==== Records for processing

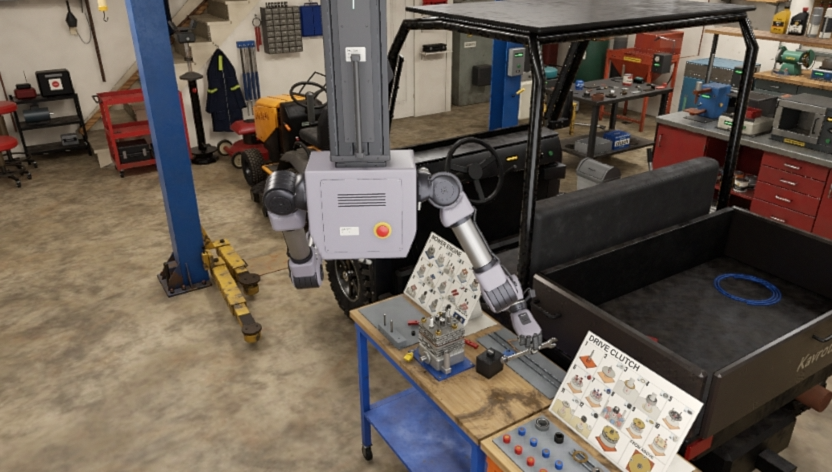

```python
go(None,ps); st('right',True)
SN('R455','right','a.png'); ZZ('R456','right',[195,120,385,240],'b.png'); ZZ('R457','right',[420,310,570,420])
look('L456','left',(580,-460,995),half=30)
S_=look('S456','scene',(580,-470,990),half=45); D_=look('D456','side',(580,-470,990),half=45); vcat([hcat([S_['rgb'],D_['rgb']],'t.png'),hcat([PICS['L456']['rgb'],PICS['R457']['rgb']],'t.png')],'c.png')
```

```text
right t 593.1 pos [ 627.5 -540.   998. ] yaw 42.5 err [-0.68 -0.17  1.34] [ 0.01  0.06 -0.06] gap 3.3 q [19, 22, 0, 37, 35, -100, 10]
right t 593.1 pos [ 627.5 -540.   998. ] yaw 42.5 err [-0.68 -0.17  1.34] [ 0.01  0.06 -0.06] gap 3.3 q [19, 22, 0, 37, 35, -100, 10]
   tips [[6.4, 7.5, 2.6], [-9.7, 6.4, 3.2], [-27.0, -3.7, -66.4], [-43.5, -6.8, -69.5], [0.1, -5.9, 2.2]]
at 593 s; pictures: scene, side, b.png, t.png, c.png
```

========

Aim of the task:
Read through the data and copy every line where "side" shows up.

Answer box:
S_=look('S456','scene',(580,-470,990),half=45); D_=look('D456','side',(580,-470,990),half=45); vcat([hcat([S_['rgb'],D_['rgb']],'t.png'),hcat([PICS['L456']['rgb'],PICS['R457']['rgb']],'t.png')],'c.png')
at 593 s; pictures: scene, side, b.png, t.png, c.png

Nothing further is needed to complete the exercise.